Funny books are hard to come by for some reason, and this one has to rank as one of the funniest I've read in years. In terms of gaging where it lies on the comedic landscape, if you thought Les Grossman was the funniest part of Tropic Thunder - and you thought Tropic Thunder was a good movie - I can safely predict you'll be laughing yourself to tears reading this. I'm still suffering from the stomach cramps it caused several dozen times, and would strongly recommend not reading as bedtime material or anywhere you're likely to get arrest for uncontrollable giggles (like an airplane).

Sam Halpern, the Dad who says the 'stuff' in the book, is a genius of the one-liner. Like a politically incorrect Mitch Hedberg, each pithy line balances an element of truth, shock and Haiku-like economy with words.After an observation of a dog needing the bathroom ("You can tell from the dilation of his asshole that he's going to shit soon"), the author's friends rightly recommended that he should use Twitter to broadcast these mini moments of epiphany. Then the entertainment industrial complex rightly had him churn out this book, which was ever-so-rightly made into a new TV series.

As an aside, it goes to show the absolutely coolness of the Dad that he's played by William Shatner.
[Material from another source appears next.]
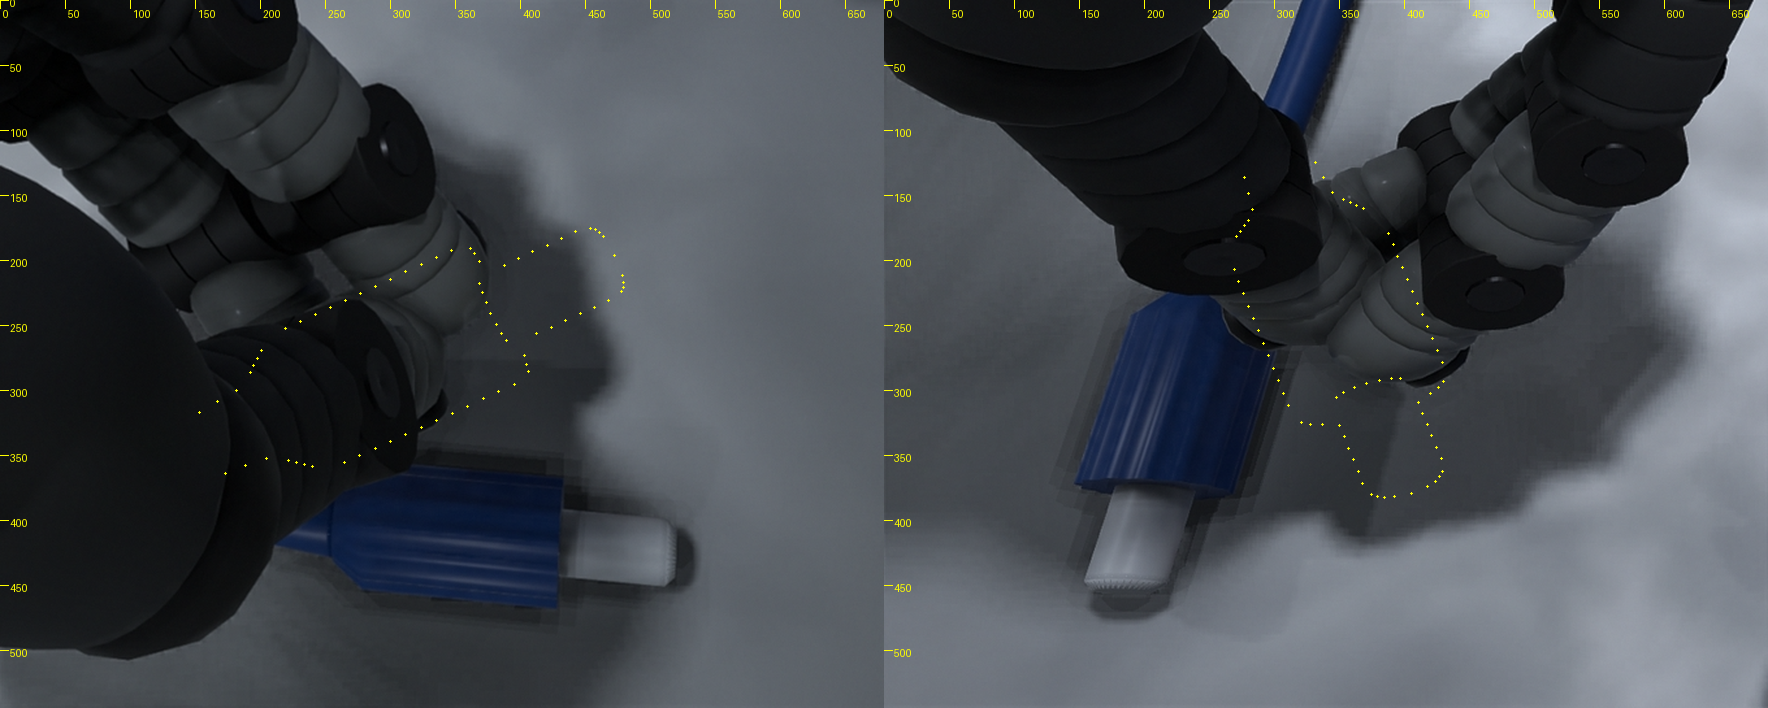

Nobody I know - myself especially - would ever be played by Shatner, and I couldn't read the book without picturing him spewing out the lines (in between flashbacks of his LSD-induced Rocketman, oak-tree wooden Star Trek acting and Priceline negotiations). In fact, let me know anybody you know who could be played by Shatner, and let's start writing a script.

Anyway, the plot is really a series of anecdotes, all of which would be yawn-inducingly pedestrian without the increasingly frank, bizarre and downright outrageous and hilarious contributions of the Dad. Actually, it probably helps the humor the fact that nothing really happens in the life of the author, who is painted as a self-deprecating directionless slacker with a monotone existence punctuated with these one-sentence reality checks from his father.

Needless to say, if you like reading humor - even it's pretty crude at times - I can't give this enough stars. I leave you with some final moments of inspiration from Sh*t My Dad Says.

Discussing the gay people in West Hollywood:
"Trust me, none of them would ever want to fuck you anyway. They're gay, not blind."

On Screenwriting:
"It's like being on a merry-go-round, except the horse you're riding fucks you."

On today's hairstyles:
"Do people your age know how to comb their fucking hair? It looks like two squirrels crawled on their head and started fucking."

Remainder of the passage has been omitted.